Они назвали его Хэнком, уменьшительное от Генри. Он был прелесть. Такая умница. Совсем малыш, а уже личность. После школы я, Джен, и Джулия приходили играть с ним.
Мой отец, сам понимаешь, души в нем не чаял. Он, правда, и с ним не знал, что делать, не умел ни кормить, ни купать, ни играть. Но когда он смотрел на сына, у него даже менялось выражение, лица — сразу было видно, как сильно он его любит.
У папы и Хэнка были свои привычки. Каждую субботу и каждое воскресенье после завтрака они шли в лавку, где продавали сласти, и покупали газету и каких-нибудь леденцов. Мне очень хотелось ходить вместе с ними, и однажды я попросила папу взять меня с собой, но он сказал: «Натали, мы скоро вернемся. Мы что-нибудь принесем тебе, Натали».
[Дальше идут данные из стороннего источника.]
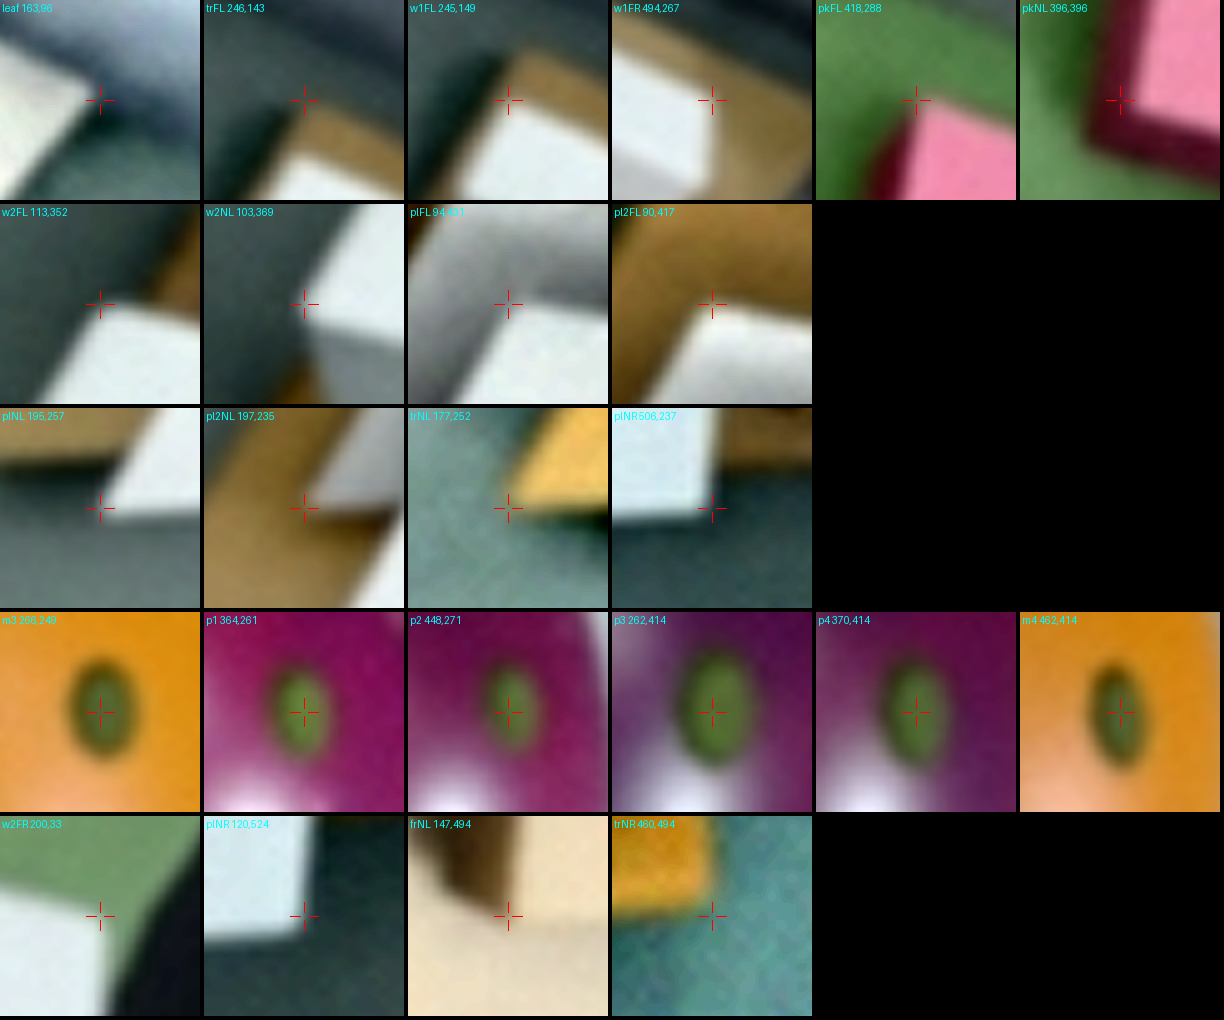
Однажды субботним утром отец, как всегда, позавтракал с нами, потом сполоснул свою миску, обулся, обул Хэнка и сказал, как обычно: «Хэнк и я пойдем прогуляться. Мы скоро вернемся». Я сказала: «Возьмите меня». Он ответил: «Натали, Талли, мы скоро придем. И обязательно что-нибудь принесем тебе. Правда, Хэнк?» И Хэнк, которому только что исполнилось два года, пропищал: «Да, Тави хочет конфету».
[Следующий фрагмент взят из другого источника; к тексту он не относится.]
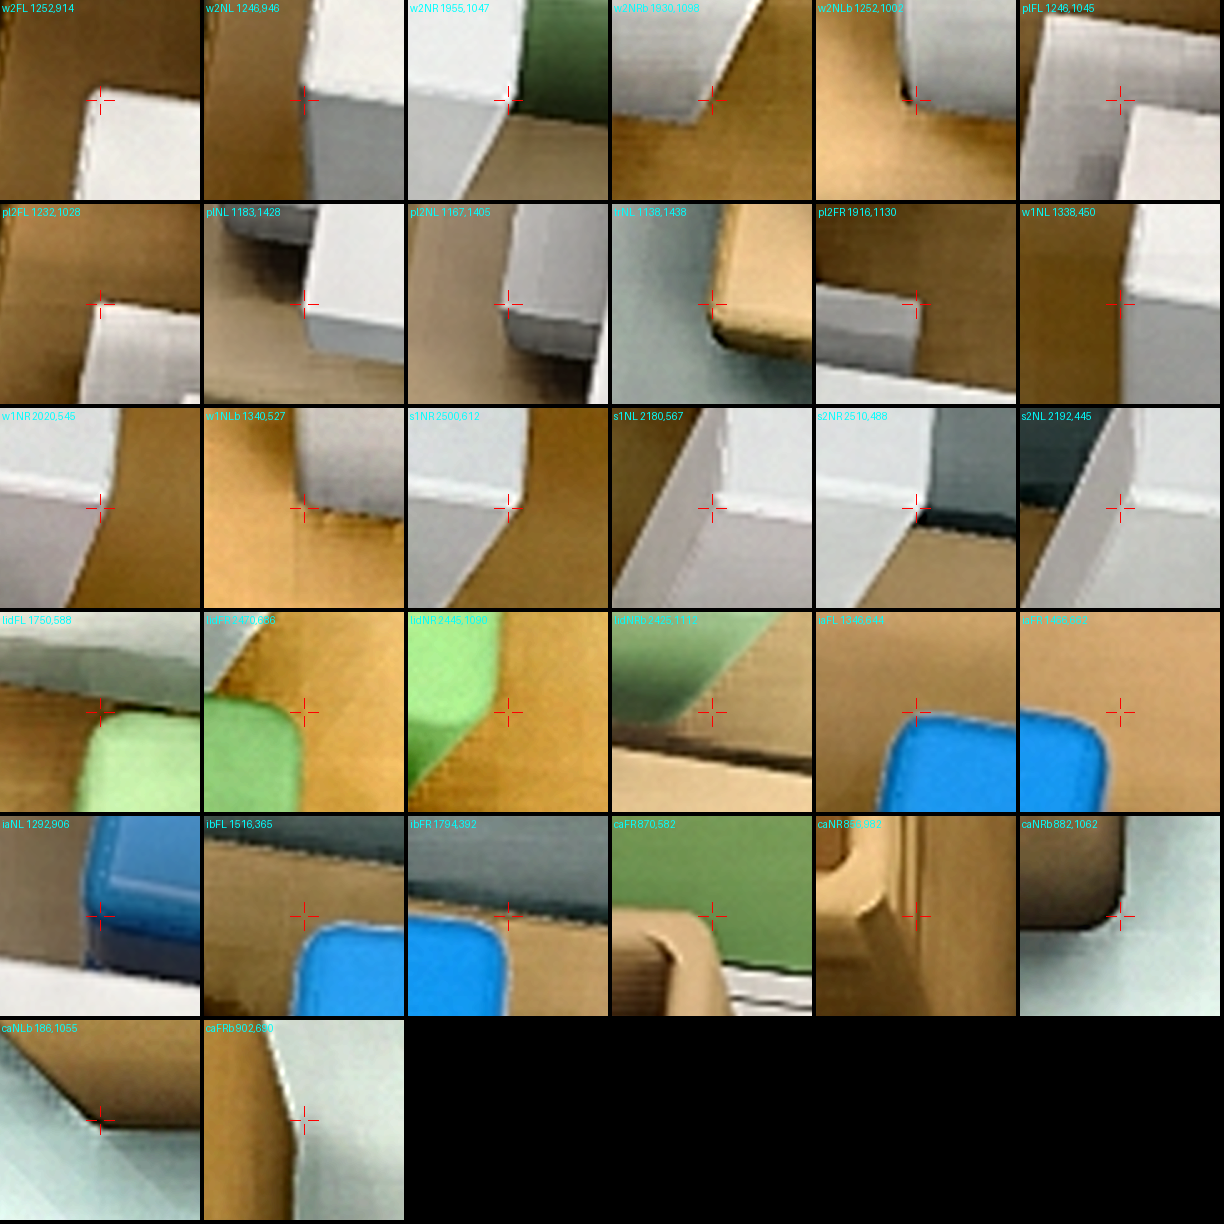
Папа надел свою кепку и натянул маленькую панамку на Хэнка. Был июль — очень жарко и сухо. «Я скоро вернусь, Хедда», — сказал он, как говорил каждую субботу. Мать кивнула, даже не повернув головы.
«Оставь свою игрушку, — сказал папа Хэнку. — Мы скоро вернемся». Почти целый год, каждую субботу, они уходили гулять без меня, но в этот раз отец подошел ко мне и крепко поцеловал меня в лоб. Я видела его отражение в стеклянной дверце буфета. Его глаза были закрыты. Потом он взял на руки Хэнка, одетого в шортики, белую футболку и старые сандалии, прошел через кухонную дверь, спустился по ступенькам, вышел на улицу и завернул за угол.
Талли перевела дыхание, а Джек поглаживал пальцами ее ногу.
Прошло пятнадцать минут. Мама и я убрали со стола. Прошло полчаса, мы помыли посуду. Прошел час, потом полтора. Когда истекли два с половиной часа — был полдень, — мама сказала: «Я скоро вернусь». «Я с тобой», — сказала я. — «Я сказала, что скоро вернусь!» — И она ушла.
Какое-то время я сидела на кухне, потом вышла во двор, все время погладывая на улицу, не идут ли они. Потом вернулась на кухню, снова перемыла посуду. Помыла окна. Я перебрала всю мою одежду и упаковала сумку. Мне было семь лет. Я просто не знала, что будет дальше. Я ходила кругами и представляла себе их всех, всех, кто бросил меня одну: Генри, Хэнка и Хедду.